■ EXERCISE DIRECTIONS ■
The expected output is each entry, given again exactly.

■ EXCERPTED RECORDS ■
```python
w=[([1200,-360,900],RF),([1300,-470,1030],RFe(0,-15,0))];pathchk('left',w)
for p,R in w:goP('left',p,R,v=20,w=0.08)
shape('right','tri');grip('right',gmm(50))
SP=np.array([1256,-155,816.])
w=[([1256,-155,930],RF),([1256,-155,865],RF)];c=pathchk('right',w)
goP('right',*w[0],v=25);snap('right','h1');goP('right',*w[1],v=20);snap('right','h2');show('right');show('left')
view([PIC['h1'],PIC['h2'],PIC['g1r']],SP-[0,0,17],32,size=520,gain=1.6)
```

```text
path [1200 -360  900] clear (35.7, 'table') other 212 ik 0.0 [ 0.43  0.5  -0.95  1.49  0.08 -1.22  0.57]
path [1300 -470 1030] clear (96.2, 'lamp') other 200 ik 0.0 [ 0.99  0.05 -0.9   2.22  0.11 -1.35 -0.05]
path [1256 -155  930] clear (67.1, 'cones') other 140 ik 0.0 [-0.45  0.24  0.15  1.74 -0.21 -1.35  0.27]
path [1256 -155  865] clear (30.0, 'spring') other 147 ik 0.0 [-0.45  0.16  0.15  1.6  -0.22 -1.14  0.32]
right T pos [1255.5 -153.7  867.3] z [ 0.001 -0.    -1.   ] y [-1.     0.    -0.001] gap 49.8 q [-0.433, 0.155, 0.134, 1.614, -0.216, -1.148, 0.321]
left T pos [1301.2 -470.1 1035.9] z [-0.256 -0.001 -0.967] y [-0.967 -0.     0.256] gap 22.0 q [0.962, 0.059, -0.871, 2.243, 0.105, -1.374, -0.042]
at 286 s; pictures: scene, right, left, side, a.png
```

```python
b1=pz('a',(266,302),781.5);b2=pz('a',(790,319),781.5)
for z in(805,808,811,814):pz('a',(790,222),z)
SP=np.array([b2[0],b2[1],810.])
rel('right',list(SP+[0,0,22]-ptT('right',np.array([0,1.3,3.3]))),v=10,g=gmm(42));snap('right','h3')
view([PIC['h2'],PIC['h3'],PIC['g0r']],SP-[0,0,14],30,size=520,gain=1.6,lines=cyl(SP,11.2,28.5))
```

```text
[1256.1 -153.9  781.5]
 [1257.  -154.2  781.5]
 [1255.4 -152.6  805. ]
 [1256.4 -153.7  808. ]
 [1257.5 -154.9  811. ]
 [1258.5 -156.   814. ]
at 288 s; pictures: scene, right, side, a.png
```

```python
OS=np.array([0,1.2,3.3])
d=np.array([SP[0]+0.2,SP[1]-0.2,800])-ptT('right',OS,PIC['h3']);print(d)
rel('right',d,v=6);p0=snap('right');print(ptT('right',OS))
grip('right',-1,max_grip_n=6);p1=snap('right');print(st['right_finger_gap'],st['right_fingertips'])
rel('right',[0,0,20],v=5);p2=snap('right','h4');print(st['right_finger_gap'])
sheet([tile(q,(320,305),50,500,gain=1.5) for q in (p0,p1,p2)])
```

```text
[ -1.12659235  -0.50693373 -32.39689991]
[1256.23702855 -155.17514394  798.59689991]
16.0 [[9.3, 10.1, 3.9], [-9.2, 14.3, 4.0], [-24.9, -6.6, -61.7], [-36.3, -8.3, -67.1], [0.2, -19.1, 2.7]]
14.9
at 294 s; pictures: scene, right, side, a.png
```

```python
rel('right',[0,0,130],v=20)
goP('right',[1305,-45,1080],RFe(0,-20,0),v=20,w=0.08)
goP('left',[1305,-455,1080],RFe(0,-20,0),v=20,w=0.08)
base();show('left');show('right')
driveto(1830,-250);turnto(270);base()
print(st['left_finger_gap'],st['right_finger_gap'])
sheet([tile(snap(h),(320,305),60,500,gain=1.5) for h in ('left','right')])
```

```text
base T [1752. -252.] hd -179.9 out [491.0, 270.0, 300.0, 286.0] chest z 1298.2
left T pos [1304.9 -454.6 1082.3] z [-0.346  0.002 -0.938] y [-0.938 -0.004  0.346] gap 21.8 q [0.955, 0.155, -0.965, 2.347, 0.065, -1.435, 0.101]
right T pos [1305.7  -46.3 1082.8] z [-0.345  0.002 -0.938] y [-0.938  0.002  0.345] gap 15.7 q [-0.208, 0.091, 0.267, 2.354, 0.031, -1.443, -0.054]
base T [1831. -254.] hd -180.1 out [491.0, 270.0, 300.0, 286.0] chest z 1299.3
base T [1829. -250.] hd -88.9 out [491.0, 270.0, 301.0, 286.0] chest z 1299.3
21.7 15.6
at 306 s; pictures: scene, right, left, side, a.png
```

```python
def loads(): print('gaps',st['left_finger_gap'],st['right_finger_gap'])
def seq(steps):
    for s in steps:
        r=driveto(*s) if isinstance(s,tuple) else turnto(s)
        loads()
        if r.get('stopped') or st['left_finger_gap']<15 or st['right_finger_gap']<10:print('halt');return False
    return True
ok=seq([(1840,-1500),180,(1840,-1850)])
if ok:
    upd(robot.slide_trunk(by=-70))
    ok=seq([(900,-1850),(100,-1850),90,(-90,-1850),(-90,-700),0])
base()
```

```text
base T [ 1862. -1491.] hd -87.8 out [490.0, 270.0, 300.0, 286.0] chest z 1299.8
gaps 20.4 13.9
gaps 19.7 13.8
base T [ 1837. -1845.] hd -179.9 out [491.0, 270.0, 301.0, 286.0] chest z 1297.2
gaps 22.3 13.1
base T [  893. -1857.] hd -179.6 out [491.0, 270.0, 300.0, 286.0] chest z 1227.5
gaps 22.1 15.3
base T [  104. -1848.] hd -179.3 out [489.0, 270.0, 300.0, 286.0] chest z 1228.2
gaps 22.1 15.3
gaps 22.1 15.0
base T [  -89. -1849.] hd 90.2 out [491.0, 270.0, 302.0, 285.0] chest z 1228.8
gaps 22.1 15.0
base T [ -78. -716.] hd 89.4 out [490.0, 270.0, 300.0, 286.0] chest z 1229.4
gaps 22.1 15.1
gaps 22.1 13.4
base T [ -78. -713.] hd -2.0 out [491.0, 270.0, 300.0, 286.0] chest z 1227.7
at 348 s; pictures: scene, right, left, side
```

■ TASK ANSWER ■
```python
w=[([1200,-360,900],RF),([1300,-470,1030],RFe(0,-15,0))];pathchk('left',w)
for p,R in w:goP('left',p,R,v=20,w=0.08)
shape('right','tri');grip('right',gmm(50))
SP=np.array([1256,-155,816.])
w=[([1256,-155,930],RF),([1256,-155,865],RF)];c=pathchk('right',w)
goP('right',*w[0],v=25);snap('right','h1');goP('right',*w[1],v=20);snap('right','h2');show('right');show('left')
view([PIC['h1'],PIC['h2'],PIC['g1r']],SP-[0,0,17],32,size=520,gain=1.6)
```

```text
path [1200 -360  900] clear (35.7, 'table') other 212 ik 0.0 [ 0.43  0.5  -0.95  1.49  0.08 -1.22  0.57]
path [1300 -470 1030] clear (96.2, 'lamp') other 200 ik 0.0 [ 0.99  0.05 -0.9   2.22  0.11 -1.35 -0.05]
path [1256 -155  930] clear (67.1, 'cones') other 140 ik 0.0 [-0.45  0.24  0.15  1.74 -0.21 -1.35  0.27]
path [1256 -155  865] clear (30.0, 'spring') other 147 ik 0.0 [-0.45  0.16  0.15  1.6  -0.22 -1.14  0.32]
right T pos [1255.5 -153.7  867.3] z [ 0.001 -0.    -1.   ] y [-1.     0.    -0.001] gap 49.8 q [-0.433, 0.155, 0.134, 1.614, -0.216, -1.148, 0.321]
left T pos [1301.2 -470.1 1035.9] z [-0.256 -0.001 -0.967] y [-0.967 -0.     0.256] gap 22.0 q [0.962, 0.059, -0.871, 2.243, 0.105, -1.374, -0.042]
at 286 s; pictures: scene, right, left, side, a.png
```

```python
b1=pz('a',(266,302),781.5);b2=pz('a',(790,319),781.5)
for z in(805,808,811,814):pz('a',(790,222),z)
SP=np.array([b2[0],b2[1],810.])
rel('right',list(SP+[0,0,22]-ptT('right',np.array([0,1.3,3.3]))),v=10,g=gmm(42));snap('right','h3')
view([PIC['h2'],PIC['h3'],PIC['g0r']],SP-[0,0,14],30,size=520,gain=1.6,lines=cyl(SP,11.2,28.5))
```

```text
[1256.1 -153.9  781.5]
 [1257.  -154.2  781.5]
 [1255.4 -152.6  805. ]
 [1256.4 -153.7  808. ]
 [1257.5 -154.9  811. ]
 [1258.5 -156.   814. ]
at 288 s; pictures: scene, right, side, a.png
```

```python
OS=np.array([0,1.2,3.3])
d=np.array([SP[0]+0.2,SP[1]-0.2,800])-ptT('right',OS,PIC['h3']);print(d)
rel('right',d,v=6);p0=snap('right');print(ptT('right',OS))
grip('right',-1,max_grip_n=6);p1=snap('right');print(st['right_finger_gap'],st['right_fingertips'])
rel('right',[0,0,20],v=5);p2=snap('right','h4');print(st['right_finger_gap'])
sheet([tile(q,(320,305),50,500,gain=1.5) for q in (p0,p1,p2)])
```

```text
[ -1.12659235  -0.50693373 -32.39689991]
[1256.23702855 -155.17514394  798.59689991]
16.0 [[9.3, 10.1, 3.9], [-9.2, 14.3, 4.0], [-24.9, -6.6, -61.7], [-36.3, -8.3, -67.1], [0.2, -19.1, 2.7]]
14.9
at 294 s; pictures: scene, right, side, a.png
```

```python
rel('right',[0,0,130],v=20)
goP('right',[1305,-45,1080],RFe(0,-20,0),v=20,w=0.08)
goP('left',[1305,-455,1080],RFe(0,-20,0),v=20,w=0.08)
base();show('left');show('right')
driveto(1830,-250);turnto(270);base()
print(st['left_finger_gap'],st['right_finger_gap'])
sheet([tile(snap(h),(320,305),60,500,gain=1.5) for h in ('left','right')])
```

```text
base T [1752. -252.] hd -179.9 out [491.0, 270.0, 300.0, 286.0] chest z 1298.2
left T pos [1304.9 -454.6 1082.3] z [-0.346  0.002 -0.938] y [-0.938 -0.004  0.346] gap 21.8 q [0.955, 0.155, -0.965, 2.347, 0.065, -1.435, 0.101]
right T pos [1305.7  -46.3 1082.8] z [-0.345  0.002 -0.938] y [-0.938  0.002  0.345] gap 15.7 q [-0.208, 0.091, 0.267, 2.354, 0.031, -1.443, -0.054]
base T [1831. -254.] hd -180.1 out [491.0, 270.0, 300.0, 286.0] chest z 1299.3
base T [1829. -250.] hd -88.9 out [491.0, 270.0, 301.0, 286.0] chest z 1299.3
21.7 15.6
at 306 s; pictures: scene, right, left, side, a.png
```

```python
def loads(): print('gaps',st['left_finger_gap'],st['right_finger_gap'])
def seq(steps):
    for s in steps:
        r=driveto(*s) if isinstance(s,tuple) else turnto(s)
        loads()
        if r.get('stopped') or st['left_finger_gap']<15 or st['right_finger_gap']<10:print('halt');return False
    return True
ok=seq([(1840,-1500),180,(1840,-1850)])
if ok:
    upd(robot.slide_trunk(by=-70))
    ok=seq([(900,-1850),(100,-1850),90,(-90,-1850),(-90,-700),0])
base()
```

```text
base T [ 1862. -1491.] hd -87.8 out [490.0, 270.0, 300.0, 286.0] chest z 1299.8
gaps 20.4 13.9
gaps 19.7 13.8
base T [ 1837. -1845.] hd -179.9 out [491.0, 270.0, 301.0, 286.0] chest z 1297.2
gaps 22.3 13.1
base T [  893. -1857.] hd -179.6 out [491.0, 270.0, 300.0, 286.0] chest z 1227.5
gaps 22.1 15.3
base T [  104. -1848.] hd -179.3 out [489.0, 270.0, 300.0, 286.0] chest z 1228.2
gaps 22.1 15.3
gaps 22.1 15.0
base T [  -89. -1849.] hd 90.2 out [491.0, 270.0, 302.0, 285.0] chest z 1228.8
gaps 22.1 15.0
base T [ -78. -716.] hd 89.4 out [490.0, 270.0, 300.0, 286.0] chest z 1229.4
gaps 22.1 15.1
gaps 22.1 13.4
base T [ -78. -713.] hd -2.0 out [491.0, 270.0, 300.0, 286.0] chest z 1227.7
at 348 s; pictures: scene, right, left, side
```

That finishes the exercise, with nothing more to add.